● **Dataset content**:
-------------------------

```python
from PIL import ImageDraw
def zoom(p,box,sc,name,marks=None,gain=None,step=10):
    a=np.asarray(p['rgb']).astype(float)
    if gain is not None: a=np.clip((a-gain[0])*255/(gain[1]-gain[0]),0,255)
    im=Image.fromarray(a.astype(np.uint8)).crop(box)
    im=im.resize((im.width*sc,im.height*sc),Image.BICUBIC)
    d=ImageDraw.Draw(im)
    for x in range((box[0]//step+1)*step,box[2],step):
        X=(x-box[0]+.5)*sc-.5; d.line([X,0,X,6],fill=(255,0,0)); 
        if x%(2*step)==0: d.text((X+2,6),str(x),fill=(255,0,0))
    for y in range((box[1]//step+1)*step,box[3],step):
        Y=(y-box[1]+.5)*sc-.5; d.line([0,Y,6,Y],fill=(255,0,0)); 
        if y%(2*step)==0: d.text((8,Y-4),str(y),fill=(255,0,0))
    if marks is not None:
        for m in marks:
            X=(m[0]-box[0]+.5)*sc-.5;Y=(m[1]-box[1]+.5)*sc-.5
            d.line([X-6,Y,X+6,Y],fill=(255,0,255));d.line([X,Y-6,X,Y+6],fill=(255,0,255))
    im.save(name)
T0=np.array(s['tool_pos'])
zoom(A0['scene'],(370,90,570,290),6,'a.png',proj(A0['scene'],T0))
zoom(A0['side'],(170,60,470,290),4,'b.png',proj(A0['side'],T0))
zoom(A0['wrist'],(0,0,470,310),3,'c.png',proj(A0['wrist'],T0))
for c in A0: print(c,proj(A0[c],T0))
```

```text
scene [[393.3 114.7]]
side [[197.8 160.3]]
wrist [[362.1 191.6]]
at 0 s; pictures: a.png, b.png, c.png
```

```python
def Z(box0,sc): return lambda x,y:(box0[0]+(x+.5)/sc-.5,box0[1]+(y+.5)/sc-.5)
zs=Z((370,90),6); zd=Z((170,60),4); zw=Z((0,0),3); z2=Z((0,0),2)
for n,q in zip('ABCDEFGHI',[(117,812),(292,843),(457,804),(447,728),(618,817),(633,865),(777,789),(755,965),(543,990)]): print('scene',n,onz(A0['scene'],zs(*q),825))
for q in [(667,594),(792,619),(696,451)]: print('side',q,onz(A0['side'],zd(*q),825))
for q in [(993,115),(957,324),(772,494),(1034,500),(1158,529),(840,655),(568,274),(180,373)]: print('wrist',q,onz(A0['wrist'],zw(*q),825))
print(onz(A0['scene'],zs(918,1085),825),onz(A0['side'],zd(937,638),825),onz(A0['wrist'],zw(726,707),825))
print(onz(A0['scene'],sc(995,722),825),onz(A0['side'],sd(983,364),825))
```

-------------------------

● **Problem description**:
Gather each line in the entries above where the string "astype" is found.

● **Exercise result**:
    a=np.asarray(p['rgb']).astype(float)
    im=Image.fromarray(a.astype(np.uint8)).crop(box)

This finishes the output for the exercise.